Le Filippine schierano l’aviazione mentre aumentano le tensioni sulle navi cinesi | Notizie Rodrigo Duterte


Il movimento arriva dopo che più di 200 pescherecci cinesi sono stati avvistati al largo di Whitsun Reef all’inizio di questo mese.

L’aeronautica filippina ha condotto pattugliamenti aerei giornalieri su pescherecci cinesi parcheggiati vicino a una barriera corallina contesa, ha detto il capo della difesa del paese, ripetendo una chiamata a Pechino per il loro ritiro dalla loro area.

La lite diplomatica è iniziata all’inizio di questo mese quando circa 220 barche sono state avvistate per la prima volta nella Whitsun Reef a forma di boomerang, a ovest dell’isola di Palawan.

Le Filippine hanno ordinato alla Cina di richiamare le navi, descrivendo la loro presenza come un’incursione nel suo territorio sovrano.
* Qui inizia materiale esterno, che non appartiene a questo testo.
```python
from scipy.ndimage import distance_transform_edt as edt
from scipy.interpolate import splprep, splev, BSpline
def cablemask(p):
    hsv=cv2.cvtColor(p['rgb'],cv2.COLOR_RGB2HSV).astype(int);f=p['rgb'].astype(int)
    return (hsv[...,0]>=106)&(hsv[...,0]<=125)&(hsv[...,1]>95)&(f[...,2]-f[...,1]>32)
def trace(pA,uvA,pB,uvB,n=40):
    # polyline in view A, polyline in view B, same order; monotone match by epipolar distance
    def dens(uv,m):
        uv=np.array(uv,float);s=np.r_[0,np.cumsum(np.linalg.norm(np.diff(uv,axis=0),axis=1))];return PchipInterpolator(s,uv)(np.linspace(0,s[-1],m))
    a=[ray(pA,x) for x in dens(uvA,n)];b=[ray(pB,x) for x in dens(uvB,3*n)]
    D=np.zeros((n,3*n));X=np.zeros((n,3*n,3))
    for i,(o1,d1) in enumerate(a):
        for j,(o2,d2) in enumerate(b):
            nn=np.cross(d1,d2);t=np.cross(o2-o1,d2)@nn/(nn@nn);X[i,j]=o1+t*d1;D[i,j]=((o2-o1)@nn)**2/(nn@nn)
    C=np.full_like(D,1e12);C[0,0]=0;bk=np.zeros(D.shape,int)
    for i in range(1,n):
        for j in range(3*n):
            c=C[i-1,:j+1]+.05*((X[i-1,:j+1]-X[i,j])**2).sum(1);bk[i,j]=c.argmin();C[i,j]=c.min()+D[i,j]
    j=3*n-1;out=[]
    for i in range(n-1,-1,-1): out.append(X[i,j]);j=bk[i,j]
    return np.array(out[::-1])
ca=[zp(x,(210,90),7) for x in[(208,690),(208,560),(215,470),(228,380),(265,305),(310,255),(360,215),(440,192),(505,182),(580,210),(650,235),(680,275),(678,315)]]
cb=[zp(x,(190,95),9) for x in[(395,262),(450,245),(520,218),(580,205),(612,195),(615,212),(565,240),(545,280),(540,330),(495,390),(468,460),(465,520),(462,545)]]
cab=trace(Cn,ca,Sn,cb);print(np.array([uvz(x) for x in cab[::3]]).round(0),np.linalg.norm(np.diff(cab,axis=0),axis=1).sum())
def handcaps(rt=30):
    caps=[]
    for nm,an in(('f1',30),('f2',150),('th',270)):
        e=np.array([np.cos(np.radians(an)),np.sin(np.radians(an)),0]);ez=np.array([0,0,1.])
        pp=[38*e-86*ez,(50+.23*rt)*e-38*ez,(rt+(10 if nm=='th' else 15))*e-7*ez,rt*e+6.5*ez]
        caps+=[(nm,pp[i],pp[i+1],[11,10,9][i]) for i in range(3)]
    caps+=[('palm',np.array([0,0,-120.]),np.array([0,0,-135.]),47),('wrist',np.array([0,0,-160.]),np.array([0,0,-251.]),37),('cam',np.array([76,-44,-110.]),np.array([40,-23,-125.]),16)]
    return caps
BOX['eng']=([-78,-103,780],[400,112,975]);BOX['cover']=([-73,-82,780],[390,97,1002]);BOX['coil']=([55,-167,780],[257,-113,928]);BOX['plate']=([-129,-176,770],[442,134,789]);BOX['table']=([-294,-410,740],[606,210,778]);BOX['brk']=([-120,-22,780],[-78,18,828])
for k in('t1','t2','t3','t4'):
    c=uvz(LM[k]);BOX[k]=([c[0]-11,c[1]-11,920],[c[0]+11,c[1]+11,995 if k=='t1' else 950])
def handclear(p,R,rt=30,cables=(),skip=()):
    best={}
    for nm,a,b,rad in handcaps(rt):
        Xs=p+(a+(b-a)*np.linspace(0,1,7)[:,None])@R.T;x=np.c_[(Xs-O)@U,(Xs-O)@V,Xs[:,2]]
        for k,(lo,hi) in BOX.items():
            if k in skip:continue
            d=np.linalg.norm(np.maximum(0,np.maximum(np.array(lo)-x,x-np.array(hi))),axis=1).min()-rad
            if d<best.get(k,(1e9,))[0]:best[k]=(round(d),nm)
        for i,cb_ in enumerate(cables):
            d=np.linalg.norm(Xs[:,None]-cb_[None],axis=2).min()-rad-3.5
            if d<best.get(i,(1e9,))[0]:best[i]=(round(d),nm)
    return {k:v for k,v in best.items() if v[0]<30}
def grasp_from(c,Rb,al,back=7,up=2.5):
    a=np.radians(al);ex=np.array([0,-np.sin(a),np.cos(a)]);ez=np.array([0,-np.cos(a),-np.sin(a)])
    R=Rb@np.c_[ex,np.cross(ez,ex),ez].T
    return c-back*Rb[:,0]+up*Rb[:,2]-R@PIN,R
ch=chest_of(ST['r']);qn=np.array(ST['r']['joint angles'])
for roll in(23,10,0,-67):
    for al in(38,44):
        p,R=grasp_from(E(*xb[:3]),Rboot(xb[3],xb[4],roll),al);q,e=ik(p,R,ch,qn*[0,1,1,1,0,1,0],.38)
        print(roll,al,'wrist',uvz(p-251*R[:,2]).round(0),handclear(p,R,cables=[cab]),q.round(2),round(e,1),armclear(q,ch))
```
Ma la Cina, che rivendica quasi la totalità del Mar Cinese Meridionale, ha detto che la flottiglia è composta da pescherecci che si riparano dal maltempo.

Il ministero degli Esteri filippino ha presentato una protesta diplomatica, mentre diversi paesi – tra cui Stati Uniti e Australia – hanno espresso preoccupazione per la rinnovata tensione nella regione.

Navi della marina e della guardia costiera filippine sono state schierate nell’area per monitorare la situazione, oltre alle pattuglie aeree, secondo il segretario alla difesa, Delfin Lorenzana.

“Siamo pronti a difendere la nostra sovranità nazionale e proteggere le risorse marine delle Filippine”, ha detto Lorenzana nella tarda serata di sabato.

Ha aggiunto che ci sarà una “maggiore presenza” di navi della marina e della guardia costiera che pattugliano le acque filippine.

Il Mar Cinese Meridionale, ricco di risorse, è conteso da diversi paesi, tra cui Filippine e Cina.

Pechino invoca spesso la cosiddetta linea a nove trattini per giustificare i suoi diritti storici rivendicati sulla maggior parte di essa e ha ignorato una decisione del tribunale internazionale del 2016 che dichiarava questa affermazione priva di fondamento.

Giovedì, il portavoce Harry Roque ha detto che il presidente filippino Rodrigo Duterte aveva espresso preoccupazione per la presenza delle navi all’ambasciatore cinese a Manila.

Duterte è pressato per prendere una posizione più forte contro il governo cinese di fronte a una rivelazione separata di “significativa attività di costruzione” da parte della Cina in un’isola artificiale costruita sulla cima del Subi Reef, anche all’interno della zona economica esclusiva delle Filippine.

“Il volume dei cambiamenti è significativo e potrebbe indicare le prime fasi di un’importante costruzione su Subi Reef”, secondo Simularity, un’azienda tecnologica con sede negli Stati Uniti che ha studiato le immagini satellitari nel Mar Cinese Meridionale.

Duterte ha promosso legami più caldi con la Cina da quando è entrato in carica nel 2016 in cambio di una maggiore cooperazione economica con la sua superpotenza vicina.

Ma il cambiamento non è riuscito ad arginare le ambizioni cinesi nel Mar Cinese Meridionale, né a sbloccare gran parte dei miliardi di dollari di scambi e prestiti promessi.